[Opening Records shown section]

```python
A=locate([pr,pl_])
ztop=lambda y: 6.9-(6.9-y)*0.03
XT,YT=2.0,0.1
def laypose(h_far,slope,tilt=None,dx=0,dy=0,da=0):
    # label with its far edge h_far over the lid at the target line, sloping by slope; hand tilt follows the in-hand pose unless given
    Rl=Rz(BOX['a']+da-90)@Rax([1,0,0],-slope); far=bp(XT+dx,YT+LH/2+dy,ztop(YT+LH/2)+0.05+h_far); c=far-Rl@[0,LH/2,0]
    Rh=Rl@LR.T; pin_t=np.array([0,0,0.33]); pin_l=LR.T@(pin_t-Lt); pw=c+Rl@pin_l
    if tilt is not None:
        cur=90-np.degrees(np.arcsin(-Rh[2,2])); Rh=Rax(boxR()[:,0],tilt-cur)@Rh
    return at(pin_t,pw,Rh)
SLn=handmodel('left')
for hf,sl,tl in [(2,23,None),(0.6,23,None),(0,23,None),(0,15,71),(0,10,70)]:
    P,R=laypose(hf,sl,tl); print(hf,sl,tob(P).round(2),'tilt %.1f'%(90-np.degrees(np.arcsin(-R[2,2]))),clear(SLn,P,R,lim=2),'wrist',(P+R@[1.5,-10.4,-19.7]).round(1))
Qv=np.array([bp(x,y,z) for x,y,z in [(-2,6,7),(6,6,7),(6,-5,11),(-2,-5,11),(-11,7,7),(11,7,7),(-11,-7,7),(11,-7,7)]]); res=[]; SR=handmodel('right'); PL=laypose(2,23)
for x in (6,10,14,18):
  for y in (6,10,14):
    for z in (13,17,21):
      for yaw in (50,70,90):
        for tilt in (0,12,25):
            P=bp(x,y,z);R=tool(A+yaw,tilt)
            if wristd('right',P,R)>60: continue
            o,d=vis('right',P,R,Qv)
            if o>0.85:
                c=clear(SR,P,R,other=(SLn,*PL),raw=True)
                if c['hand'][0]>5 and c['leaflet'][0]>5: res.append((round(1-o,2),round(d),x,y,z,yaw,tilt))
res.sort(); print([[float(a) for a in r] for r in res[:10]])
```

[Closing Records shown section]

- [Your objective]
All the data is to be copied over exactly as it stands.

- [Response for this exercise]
```python
A=locate([pr,pl_])
ztop=lambda y: 6.9-(6.9-y)*0.03
XT,YT=2.0,0.1
def laypose(h_far,slope,tilt=None,dx=0,dy=0,da=0):
    # label with its far edge h_far over the lid at the target line, sloping by slope; hand tilt follows the in-hand pose unless given
    Rl=Rz(BOX['a']+da-90)@Rax([1,0,0],-slope); far=bp(XT+dx,YT+LH/2+dy,ztop(YT+LH/2)+0.05+h_far); c=far-Rl@[0,LH/2,0]
    Rh=Rl@LR.T; pin_t=np.array([0,0,0.33]); pin_l=LR.T@(pin_t-Lt); pw=c+Rl@pin_l
    if tilt is not None:
        cur=90-np.degrees(np.arcsin(-Rh[2,2])); Rh=Rax(boxR()[:,0],tilt-cur)@Rh
    return at(pin_t,pw,Rh)
SLn=handmodel('left')
for hf,sl,tl in [(2,23,None),(0.6,23,None),(0,23,None),(0,15,71),(0,10,70)]:
    P,R=laypose(hf,sl,tl); print(hf,sl,tob(P).round(2),'tilt %.1f'%(90-np.degrees(np.arcsin(-R[2,2]))),clear(SLn,P,R,lim=2),'wrist',(P+R@[1.5,-10.4,-19.7]).round(1))
Qv=np.array([bp(x,y,z) for x,y,z in [(-2,6,7),(6,6,7),(6,-5,11),(-2,-5,11),(-11,7,7),(11,7,7),(-11,-7,7),(11,-7,7)]]); res=[]; SR=handmodel('right'); PL=laypose(2,23)
for x in (6,10,14,18):
  for y in (6,10,14):
    for z in (13,17,21):
      for yaw in (50,70,90):
        for tilt in (0,12,25):
            P=bp(x,y,z);R=tool(A+yaw,tilt)
            if wristd('right',P,R)>60: continue
            o,d=vis('right',P,R,Qv)
            if o>0.85:
                c=clear(SR,P,R,other=(SLn,*PL),raw=True)
                if c['hand'][0]>5 and c['leaflet'][0]>5: res.append((round(1-o,2),round(d),x,y,z,yaw,tilt))
res.sort(); print([[float(a) for a in r] for r in res[:10]])
```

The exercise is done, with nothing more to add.